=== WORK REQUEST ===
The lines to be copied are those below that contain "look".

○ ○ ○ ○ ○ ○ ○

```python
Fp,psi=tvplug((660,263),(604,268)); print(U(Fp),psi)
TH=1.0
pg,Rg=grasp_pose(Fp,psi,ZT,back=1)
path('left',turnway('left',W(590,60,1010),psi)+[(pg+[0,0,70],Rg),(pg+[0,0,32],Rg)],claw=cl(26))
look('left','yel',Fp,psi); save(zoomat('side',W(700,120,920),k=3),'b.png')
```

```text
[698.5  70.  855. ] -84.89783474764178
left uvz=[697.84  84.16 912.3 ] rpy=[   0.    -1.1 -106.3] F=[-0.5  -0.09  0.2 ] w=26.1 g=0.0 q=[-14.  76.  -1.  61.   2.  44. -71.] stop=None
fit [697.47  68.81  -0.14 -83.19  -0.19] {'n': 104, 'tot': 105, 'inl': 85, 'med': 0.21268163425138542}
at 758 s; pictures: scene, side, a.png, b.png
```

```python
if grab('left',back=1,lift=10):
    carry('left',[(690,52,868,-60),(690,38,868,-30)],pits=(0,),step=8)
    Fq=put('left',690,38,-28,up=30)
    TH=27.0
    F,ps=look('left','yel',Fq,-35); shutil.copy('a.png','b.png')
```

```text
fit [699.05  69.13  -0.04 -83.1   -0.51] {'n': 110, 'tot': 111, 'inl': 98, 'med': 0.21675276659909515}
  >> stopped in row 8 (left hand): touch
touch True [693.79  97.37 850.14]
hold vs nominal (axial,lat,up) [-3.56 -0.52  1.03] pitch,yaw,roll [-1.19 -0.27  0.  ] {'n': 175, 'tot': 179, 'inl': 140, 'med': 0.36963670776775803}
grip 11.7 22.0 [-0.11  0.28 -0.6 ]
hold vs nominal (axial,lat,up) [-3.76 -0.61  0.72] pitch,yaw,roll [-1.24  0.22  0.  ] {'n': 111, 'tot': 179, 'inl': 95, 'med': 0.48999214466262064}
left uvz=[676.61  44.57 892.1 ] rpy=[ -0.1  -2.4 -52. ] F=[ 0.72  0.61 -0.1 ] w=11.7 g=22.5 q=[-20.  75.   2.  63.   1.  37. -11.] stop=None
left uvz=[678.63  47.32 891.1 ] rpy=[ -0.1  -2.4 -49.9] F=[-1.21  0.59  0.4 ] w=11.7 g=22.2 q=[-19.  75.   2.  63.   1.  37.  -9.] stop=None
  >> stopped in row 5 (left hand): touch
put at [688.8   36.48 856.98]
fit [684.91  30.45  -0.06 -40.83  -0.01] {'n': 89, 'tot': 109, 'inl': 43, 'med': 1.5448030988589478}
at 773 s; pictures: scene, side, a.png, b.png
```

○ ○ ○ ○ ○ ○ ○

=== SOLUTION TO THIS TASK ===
look('left','yel',Fp,psi); save(zoomat('side',W(700,120,920),k=3),'b.png')
    F,ps=look('left','yel',Fq,-35); shutil.copy('a.png','b.png')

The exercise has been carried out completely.